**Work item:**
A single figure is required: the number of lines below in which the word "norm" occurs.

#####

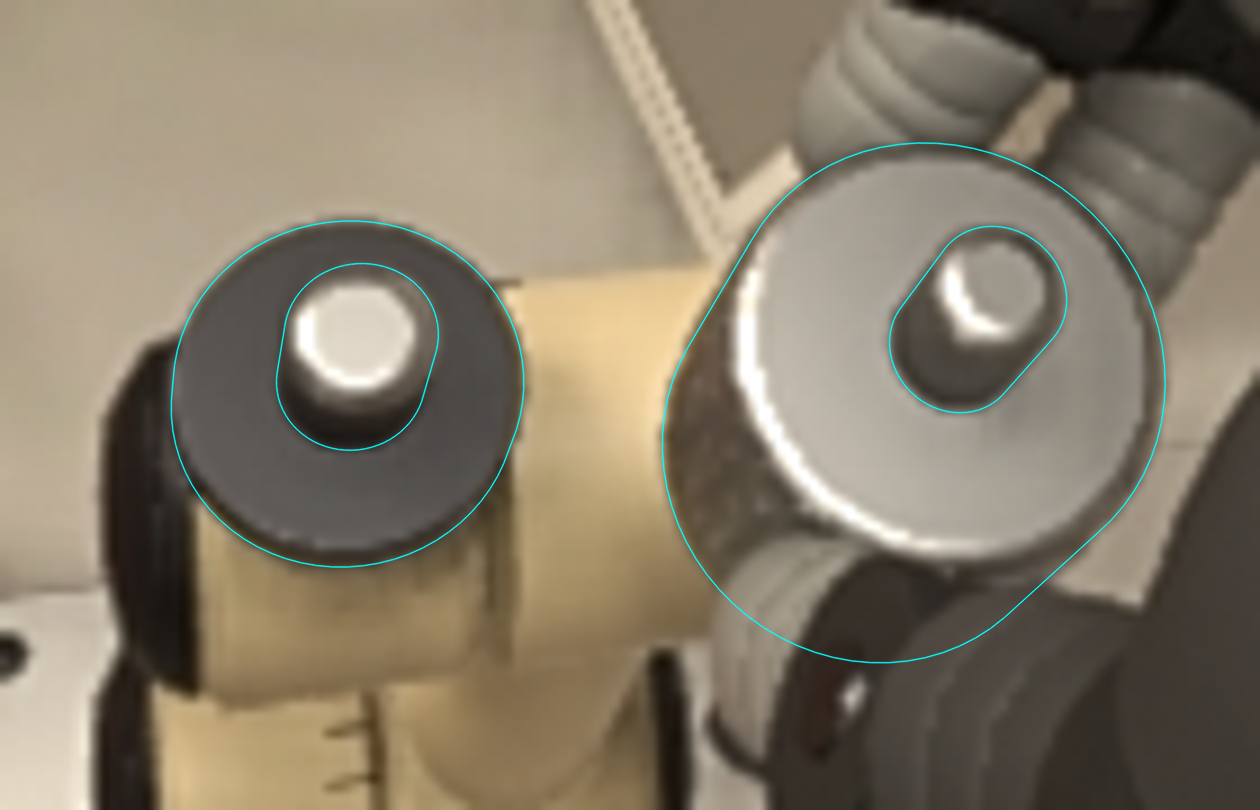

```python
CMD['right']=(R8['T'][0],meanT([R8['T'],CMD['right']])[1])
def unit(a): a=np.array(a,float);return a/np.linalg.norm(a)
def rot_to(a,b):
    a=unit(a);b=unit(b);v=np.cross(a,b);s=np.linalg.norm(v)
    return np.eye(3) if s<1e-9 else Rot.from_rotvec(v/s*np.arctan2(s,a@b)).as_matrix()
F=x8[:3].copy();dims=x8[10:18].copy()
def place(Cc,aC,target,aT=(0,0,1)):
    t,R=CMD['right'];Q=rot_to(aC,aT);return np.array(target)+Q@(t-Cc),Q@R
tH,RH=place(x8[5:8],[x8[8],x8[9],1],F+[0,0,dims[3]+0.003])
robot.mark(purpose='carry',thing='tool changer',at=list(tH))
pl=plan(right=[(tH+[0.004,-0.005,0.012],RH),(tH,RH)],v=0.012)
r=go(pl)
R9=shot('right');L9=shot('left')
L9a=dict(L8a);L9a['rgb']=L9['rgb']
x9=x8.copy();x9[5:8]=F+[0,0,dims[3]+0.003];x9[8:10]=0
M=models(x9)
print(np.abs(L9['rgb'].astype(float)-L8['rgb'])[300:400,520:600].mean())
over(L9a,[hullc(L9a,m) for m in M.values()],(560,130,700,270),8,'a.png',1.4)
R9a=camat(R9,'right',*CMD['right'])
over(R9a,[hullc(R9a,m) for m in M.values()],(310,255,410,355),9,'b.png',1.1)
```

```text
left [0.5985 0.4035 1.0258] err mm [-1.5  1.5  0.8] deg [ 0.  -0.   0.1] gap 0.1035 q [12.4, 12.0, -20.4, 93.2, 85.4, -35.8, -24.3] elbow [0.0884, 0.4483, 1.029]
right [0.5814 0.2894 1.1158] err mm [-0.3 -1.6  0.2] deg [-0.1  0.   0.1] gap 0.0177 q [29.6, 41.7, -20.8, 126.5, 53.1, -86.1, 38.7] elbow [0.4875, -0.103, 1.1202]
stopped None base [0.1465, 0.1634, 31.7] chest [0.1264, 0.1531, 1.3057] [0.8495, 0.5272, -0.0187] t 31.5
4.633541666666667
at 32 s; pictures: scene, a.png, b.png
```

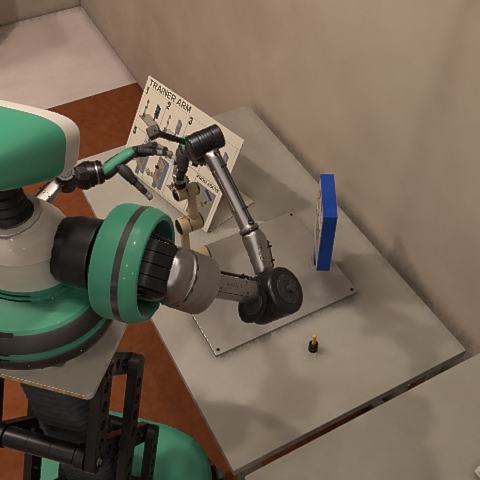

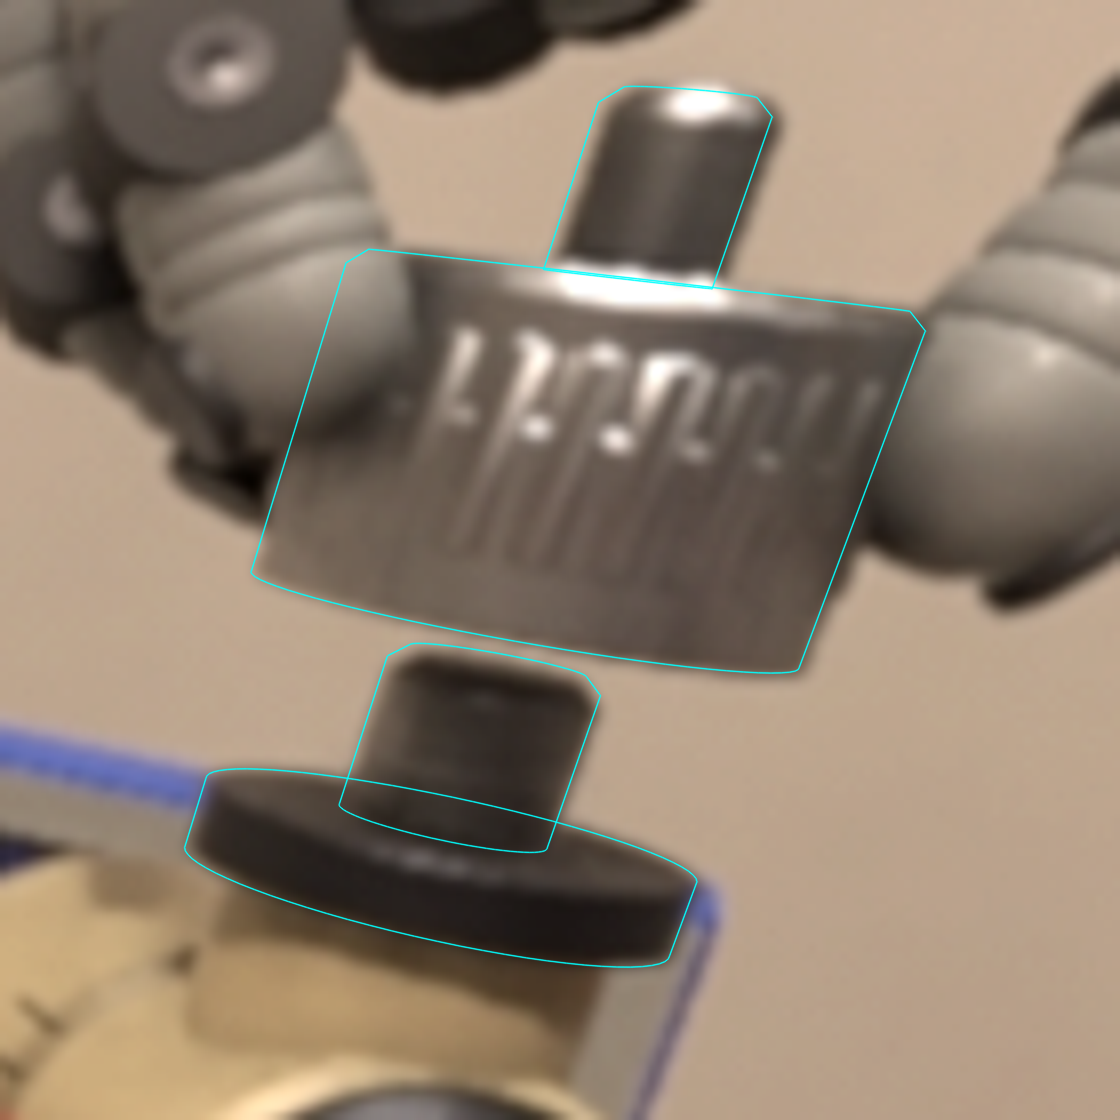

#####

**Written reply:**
2